對穆雷、瑞安與海姆來說,雖然沉浸是一個技術概念,但是三人詩學的精神內核某種程度上可以被視為對經典文論的當代回應。沉浸的狀態猶如被俘獲在柏拉圖洞穴狀的黑暗房間中,對沉浸的闡釋也從亞里士多德的三一律與凈化論中汲取了豐富的理論資源。沉浸詩學的應用對象與實踐模式也是對后現代主義文學的反撥。后現代主義文學雖然走上了大眾化與反精英主義的路線,但是文字印刷敘事作品的傳播特征和知識門檻導致這一敘事形態始終無法走出精英主義的文化實驗。而穆雷和海姆以電子敘事、VR 游戲等為主體的沉浸模式,面向的是更廣闊的大眾文化空間以及多層次的認知體驗,是基于技術現實對后現代主義內涵的進一步豐富。本雅明(Walter Benjamin)認為電影的革命性價值在于“藝術價值和科學價值合為一體”(118)。按照本雅明的價值判斷,從穆雷到海姆,沉浸詩學從敘事元素深入高技術手段,成功實現了當代新媒介敘事“藝術價值”與“科學價值”的合體。沉浸詩學的價值不僅僅是理論層面的。波德里亞(Jean Baudrillard)曾說:“鐵路帶來的信息,并非它運送的煤炭和旅客,而是一種世界觀、一種新的結合狀態。”(131)以數字敘事為認知對象的沉浸詩學也不僅僅是補充和發展了文藝理論,而是引入了一種以用戶認知為主體的思維模式,其中包含了對潛在敘事、可能世界的憧憬和探索以及自我實現的預言。

三種“沉浸”詩學的概念建構各有其的側重點,但也共同指向了數字媒介對審美認知與文藝創作的介入與重塑。虛擬敘事作品不但可以激發不同于傳統小說的用戶/讀者審美體驗,還可以發揮社會功用。虛擬世界帶來的深度的感官解放與另類的沉浸體驗是現實生活無法給予的。一方面,我們可以通過虛擬世界體驗多樣化的現實世界摹本,進而獲得豐富的現實知識以指導實踐;另一方面,虛擬世界隱含的感性審美取向也使得我們從推崇理性的價值取向中短暫地解脫出來,通過感官本體感受的變革激發深層省思,重塑自我概念。
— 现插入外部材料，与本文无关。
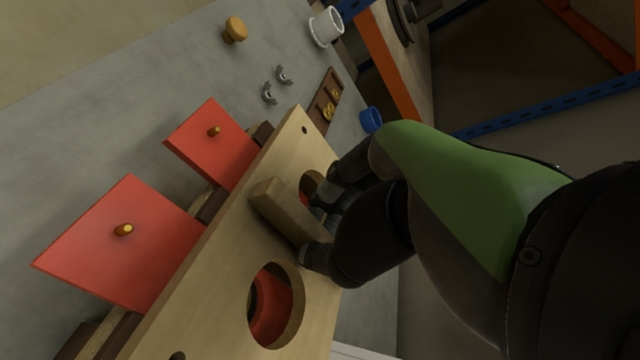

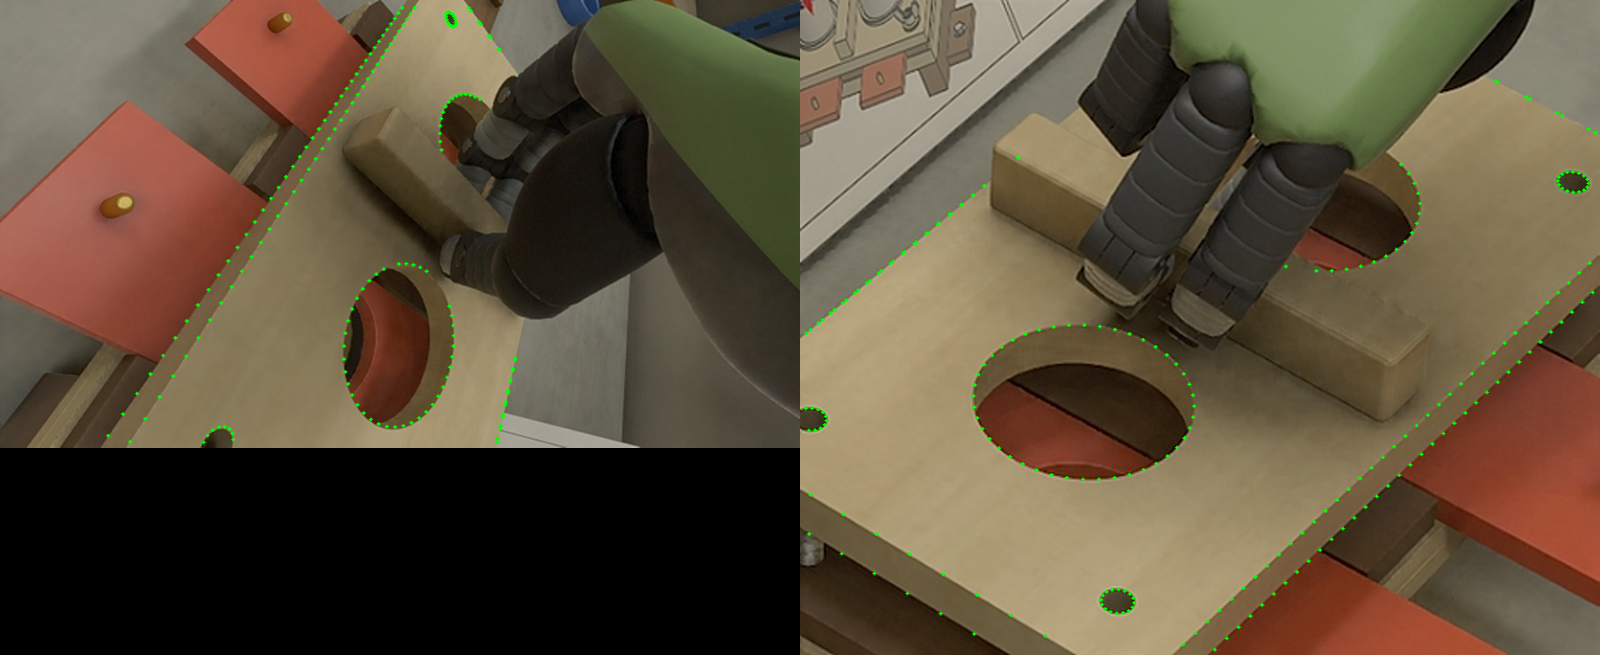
它們帶給我們的啟示還在于,在未來的敘事創作中,將敘事性與技術性更好地結合,以達到更深層次的沉浸,是對敘事作品內容與形式的豐富,也是為讀者的認知水平的提升與心理狀態的改善貢獻力量。又及,既然上述理論建構具有單向的側重點而無法將代表敘事的“舊世界”與代表技術的“新世界”融合,那么如何將其中的無窮可能性敞開,以本土視角推進沉浸詩學的進一步發展,應當是身處中文語境的學者需要重點關注的問題。

注釋[Notes]

①“全息甲板”(holodeck)是影視作品《星際迷航》(Star Trek)中的3D仿真裝置,參與者在其中可以自由與人物、環境交互。穆雷用“全息甲板”這一概念類比數字環境中的虛擬敘事,并探索它賦予參與者的主體性與沉浸感。

②“軀體標識器”來自神經科學家達馬西奧提出的“軀體標識器假設”(the somatic marker hypothesis),該假設認為情緒處理與感官反應對人的行為以及合理的決策不可或缺。

③1993年由美國Cyan公司推出的一款圖形解謎游戲。